The tyranny of scales dominates simulation efforts not just at the atomistic or molecular levels, but wherever large disparities in spatial and temporal scales are encountered (Oden 2006, pp. 29–30).

While this passage refers to simulations, the problem of justifying simulation techniques across wide scale separations, is intimately connected with the problem of interest here—justifying the validity of modeling equations at wide scale separations. The point is that more subtle methods are required to explain and understand the relative autonomy and universality observed in the behavior of materials at continuum scales. The next section discusses one kind of approach to bridging scales that involves both top-down and bottom-up modeling strategies.

3 Homogenization: A Means for Upscaling

Materials of various types appear to be homogeneous at large scales. For example if we look at a steel beam with our eyes it looks relatively uniform in structure. If we zoom in with low powered microscopes we see essentially the same uniform structure. (See Fig. 7.2.) The material parameters or moduli characterize the behaviour of these homogeneous structures. Continuum mechanics describes the behaviors of materials at these large scales assuming that the material distribution, the strains, and stresses can be treated as homogeneous or uniform. Material points and their neighborhoods are taken to be uniform with respect to these features. However, if we zoom in further, using x-ray diffraction techniques for example, we begin to see that the steel beam is actually quite heterogeneous in its makeup.

We want to be able to determine what are the values for the empirically discovered effective parameters that characterize the continuum behaviors of different materials. This is the domain of what is sometimes called “micromechanics.’’ A major goal of micromechanics is “to express in a systematic and rigorous manner the continuum quantities associated with an infinitesimal material neighborhood in terms of the parameters that characterize the microstructure and properties of the microconstituents of the material neighborhood’’ (Nemat-Nasser and Hori 1999, p. 11).
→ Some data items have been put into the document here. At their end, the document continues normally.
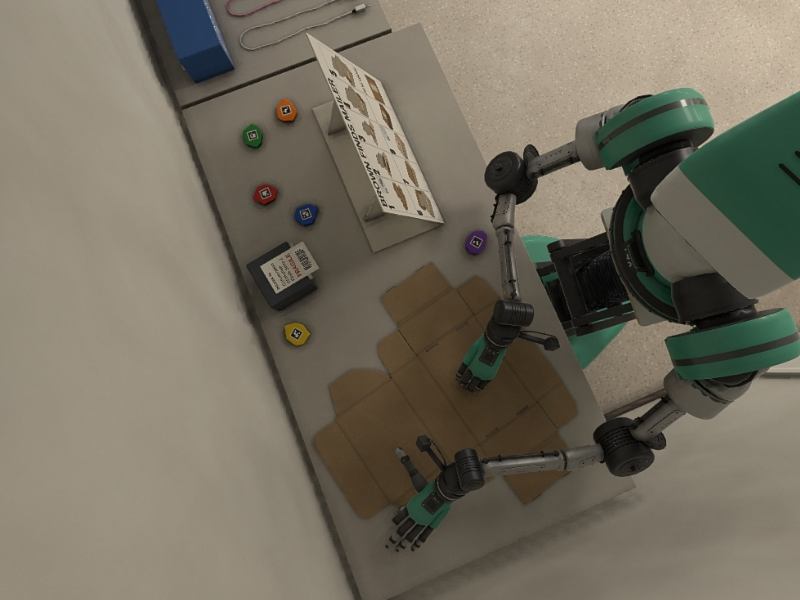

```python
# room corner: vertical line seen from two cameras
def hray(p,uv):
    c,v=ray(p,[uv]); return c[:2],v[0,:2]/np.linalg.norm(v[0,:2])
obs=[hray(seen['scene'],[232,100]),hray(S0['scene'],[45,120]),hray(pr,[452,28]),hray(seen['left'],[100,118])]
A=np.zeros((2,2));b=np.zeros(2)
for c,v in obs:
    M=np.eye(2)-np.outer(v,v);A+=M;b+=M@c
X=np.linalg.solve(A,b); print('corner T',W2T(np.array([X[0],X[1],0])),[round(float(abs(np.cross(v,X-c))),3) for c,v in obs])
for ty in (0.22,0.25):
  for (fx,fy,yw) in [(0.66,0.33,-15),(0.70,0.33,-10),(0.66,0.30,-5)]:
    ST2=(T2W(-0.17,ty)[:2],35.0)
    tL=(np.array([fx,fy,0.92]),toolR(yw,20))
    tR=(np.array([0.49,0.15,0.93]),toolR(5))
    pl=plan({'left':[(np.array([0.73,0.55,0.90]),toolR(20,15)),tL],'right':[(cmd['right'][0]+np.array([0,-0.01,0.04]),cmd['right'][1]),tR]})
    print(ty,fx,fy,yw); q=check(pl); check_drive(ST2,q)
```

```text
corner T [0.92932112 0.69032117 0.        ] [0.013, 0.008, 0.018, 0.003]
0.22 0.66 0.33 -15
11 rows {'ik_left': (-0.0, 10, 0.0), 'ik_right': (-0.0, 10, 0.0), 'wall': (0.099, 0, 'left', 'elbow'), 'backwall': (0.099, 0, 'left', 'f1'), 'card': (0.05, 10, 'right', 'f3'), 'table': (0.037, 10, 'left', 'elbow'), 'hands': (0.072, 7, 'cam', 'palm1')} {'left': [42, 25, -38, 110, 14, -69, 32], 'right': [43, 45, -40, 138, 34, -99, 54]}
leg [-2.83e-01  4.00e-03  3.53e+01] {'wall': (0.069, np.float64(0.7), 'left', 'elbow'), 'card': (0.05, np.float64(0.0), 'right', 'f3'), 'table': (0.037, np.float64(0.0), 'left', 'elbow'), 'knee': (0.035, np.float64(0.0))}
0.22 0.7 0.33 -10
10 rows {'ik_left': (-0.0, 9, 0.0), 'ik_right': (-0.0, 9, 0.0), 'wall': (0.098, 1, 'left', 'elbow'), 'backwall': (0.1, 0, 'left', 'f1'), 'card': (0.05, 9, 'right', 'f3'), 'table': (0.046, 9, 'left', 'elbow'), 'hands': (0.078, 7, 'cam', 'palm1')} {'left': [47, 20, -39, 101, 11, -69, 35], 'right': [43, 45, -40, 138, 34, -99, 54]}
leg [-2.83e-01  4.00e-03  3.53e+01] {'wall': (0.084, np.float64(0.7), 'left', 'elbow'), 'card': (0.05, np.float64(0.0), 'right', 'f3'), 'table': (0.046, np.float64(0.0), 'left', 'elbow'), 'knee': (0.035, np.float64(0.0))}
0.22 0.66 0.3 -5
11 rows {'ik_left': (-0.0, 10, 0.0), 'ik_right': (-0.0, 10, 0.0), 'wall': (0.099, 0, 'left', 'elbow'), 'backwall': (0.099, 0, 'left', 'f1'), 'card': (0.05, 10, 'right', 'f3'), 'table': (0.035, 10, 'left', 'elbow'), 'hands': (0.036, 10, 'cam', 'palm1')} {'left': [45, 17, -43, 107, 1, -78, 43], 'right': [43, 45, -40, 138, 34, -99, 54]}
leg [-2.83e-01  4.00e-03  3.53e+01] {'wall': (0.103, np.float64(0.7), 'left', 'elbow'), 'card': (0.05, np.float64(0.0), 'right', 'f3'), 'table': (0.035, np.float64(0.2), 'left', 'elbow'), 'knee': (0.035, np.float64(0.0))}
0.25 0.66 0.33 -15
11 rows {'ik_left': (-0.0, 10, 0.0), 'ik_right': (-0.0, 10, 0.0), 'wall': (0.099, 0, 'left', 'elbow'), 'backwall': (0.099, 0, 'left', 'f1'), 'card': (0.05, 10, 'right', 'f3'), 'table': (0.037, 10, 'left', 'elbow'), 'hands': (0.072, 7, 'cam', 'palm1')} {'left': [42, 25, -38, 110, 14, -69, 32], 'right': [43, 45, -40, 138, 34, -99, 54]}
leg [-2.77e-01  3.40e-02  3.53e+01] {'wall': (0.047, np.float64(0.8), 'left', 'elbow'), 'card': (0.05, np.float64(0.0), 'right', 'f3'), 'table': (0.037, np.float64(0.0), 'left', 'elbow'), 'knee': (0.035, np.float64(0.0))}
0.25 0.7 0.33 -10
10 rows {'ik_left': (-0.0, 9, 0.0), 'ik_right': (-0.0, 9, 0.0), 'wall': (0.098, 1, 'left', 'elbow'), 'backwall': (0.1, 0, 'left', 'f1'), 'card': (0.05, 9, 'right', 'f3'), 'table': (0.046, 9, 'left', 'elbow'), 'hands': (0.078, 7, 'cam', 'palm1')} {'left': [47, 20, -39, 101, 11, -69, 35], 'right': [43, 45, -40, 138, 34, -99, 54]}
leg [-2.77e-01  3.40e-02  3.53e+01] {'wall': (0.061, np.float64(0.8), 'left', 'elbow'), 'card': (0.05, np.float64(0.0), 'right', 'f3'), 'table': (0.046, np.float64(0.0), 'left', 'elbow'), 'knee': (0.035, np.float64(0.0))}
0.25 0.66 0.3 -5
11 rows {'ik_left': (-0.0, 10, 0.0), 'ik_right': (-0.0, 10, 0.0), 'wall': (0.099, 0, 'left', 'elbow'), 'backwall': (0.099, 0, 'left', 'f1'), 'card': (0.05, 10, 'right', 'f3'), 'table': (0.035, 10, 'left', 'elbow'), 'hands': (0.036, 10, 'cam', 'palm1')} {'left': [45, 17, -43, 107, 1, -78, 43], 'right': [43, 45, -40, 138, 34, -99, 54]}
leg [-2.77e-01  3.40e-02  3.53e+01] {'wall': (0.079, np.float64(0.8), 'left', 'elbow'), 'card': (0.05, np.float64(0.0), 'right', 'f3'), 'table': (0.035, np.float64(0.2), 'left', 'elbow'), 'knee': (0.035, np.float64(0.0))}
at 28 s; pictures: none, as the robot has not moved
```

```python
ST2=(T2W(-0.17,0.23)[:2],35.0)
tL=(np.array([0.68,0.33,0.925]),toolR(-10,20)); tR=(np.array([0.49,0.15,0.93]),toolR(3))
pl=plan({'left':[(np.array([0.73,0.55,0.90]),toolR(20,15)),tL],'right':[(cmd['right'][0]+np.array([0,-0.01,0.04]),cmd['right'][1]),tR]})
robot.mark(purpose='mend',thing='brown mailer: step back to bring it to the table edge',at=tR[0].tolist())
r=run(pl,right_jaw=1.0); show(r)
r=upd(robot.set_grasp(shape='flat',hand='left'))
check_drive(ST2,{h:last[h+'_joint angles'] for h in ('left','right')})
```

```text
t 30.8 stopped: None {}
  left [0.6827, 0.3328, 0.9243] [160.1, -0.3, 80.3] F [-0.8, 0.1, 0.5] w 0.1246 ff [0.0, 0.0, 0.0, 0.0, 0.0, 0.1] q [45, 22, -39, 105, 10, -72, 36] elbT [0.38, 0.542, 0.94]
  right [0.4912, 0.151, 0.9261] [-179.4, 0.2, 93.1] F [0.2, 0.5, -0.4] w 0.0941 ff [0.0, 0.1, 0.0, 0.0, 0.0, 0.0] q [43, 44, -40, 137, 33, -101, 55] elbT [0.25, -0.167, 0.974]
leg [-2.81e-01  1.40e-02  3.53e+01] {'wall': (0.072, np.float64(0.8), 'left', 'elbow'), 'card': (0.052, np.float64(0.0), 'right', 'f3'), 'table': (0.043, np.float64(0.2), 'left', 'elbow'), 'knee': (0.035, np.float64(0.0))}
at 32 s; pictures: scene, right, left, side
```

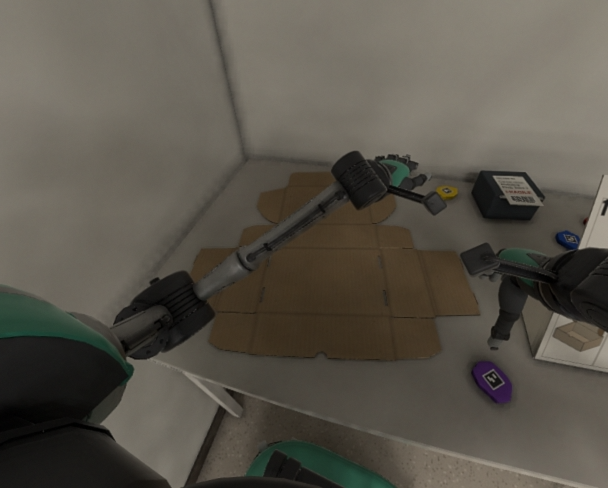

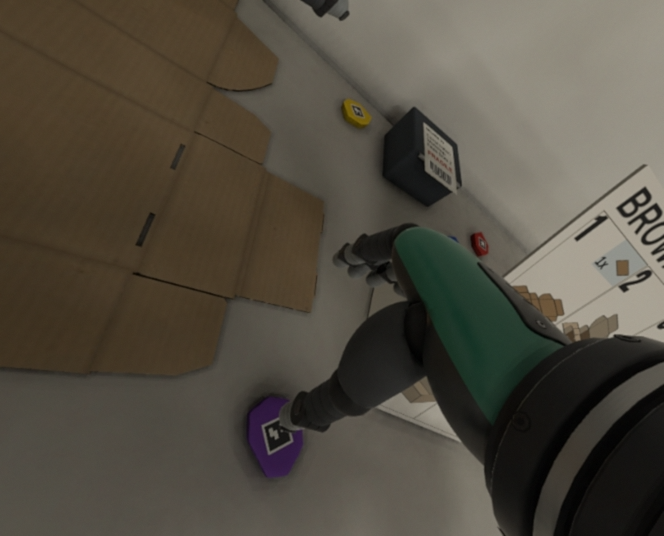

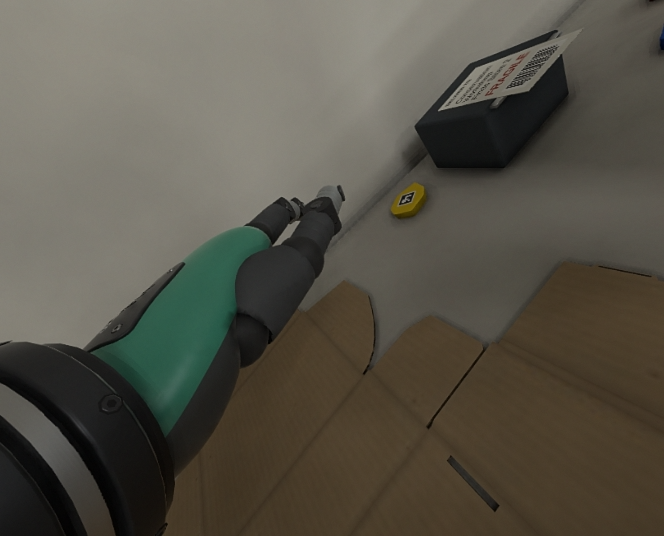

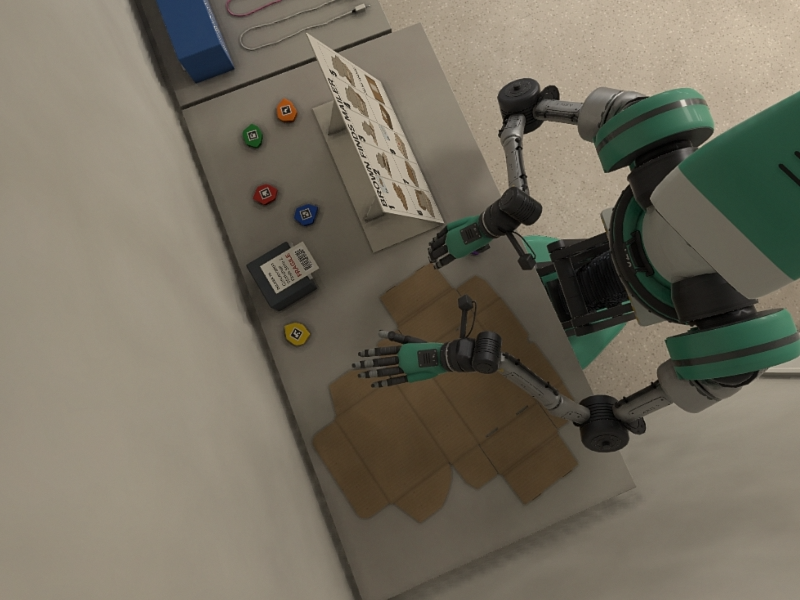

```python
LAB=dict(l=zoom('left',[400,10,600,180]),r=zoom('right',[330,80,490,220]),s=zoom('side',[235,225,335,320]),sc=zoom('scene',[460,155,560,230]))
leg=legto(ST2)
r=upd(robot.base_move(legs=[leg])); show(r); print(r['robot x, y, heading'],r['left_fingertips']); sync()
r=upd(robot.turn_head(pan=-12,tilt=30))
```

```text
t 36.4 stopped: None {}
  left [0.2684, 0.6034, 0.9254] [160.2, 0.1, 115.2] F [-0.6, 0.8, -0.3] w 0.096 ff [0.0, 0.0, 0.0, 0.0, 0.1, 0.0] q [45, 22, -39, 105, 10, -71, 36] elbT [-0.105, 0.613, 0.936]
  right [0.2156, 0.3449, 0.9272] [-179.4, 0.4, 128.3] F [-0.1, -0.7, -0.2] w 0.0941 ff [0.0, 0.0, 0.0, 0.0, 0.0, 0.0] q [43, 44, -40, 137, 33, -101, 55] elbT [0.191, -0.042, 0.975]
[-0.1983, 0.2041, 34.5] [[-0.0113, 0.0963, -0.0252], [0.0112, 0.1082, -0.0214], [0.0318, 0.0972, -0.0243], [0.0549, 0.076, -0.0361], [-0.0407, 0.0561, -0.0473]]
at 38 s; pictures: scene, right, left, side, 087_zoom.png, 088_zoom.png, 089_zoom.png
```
One of the most important concepts employed in micromechanics is that of a representative volume element (RVE).

Fig. 7.2
figure 2

Steel—widely separated scales. The corresponding microconstitutents of the RVE are called the micro-elements. An RVE must include a very large number of micro-elements, and be statistically representative of the local continuum properties (Nemat-Nasser and Hori 1999, p.11)

3.1 RVEs

The concept of an RVE has been around explicitly since the 1960s. It involves explicit reference to features or structures that are absent at continuum scales. An RVE for a continuum material point is defined to be

a material volume which is statistically representative of the infinitesimal material neighborhood of that material point. The continuum material point is called a macro-element.

In Fig. 7.3 the point \( P \) is a material point surrounded by an infinitesimal material element. As noted, this is a macro-element. The inclusions, voids, cracks, and grain-boundaries are to be thought of as the microstructure of macro-element.

Fig. 7.3
figure 3

RVE (Nemat-Nasser and Hori (1999), p. 12)

The characterization of an RVE requires (as is evident from the figure) the introduction of two length scales. There is the continuum or macro-scale (\( D \)) by which one determines the infinitesimal neighborhood of the material point, and there is a microscale (\( d \)) representing the smallest microconstituents whose properties (normally shapes) are believed to directly effect the overall response and properties of the continuum infinitesimal material neighborhood. We can call these the “essential’’ microconstituents. These length scales must typically differ by orders of magnitude so that \( d/D{ \ll }1. \) The requirement that this ratio be very small is independent of the nature of the distribution of the microconstituents. They may, for instance, be periodically or randomly distributed throughout the RVE. Surely, what this distribution is will effect the overall properties of the RVE.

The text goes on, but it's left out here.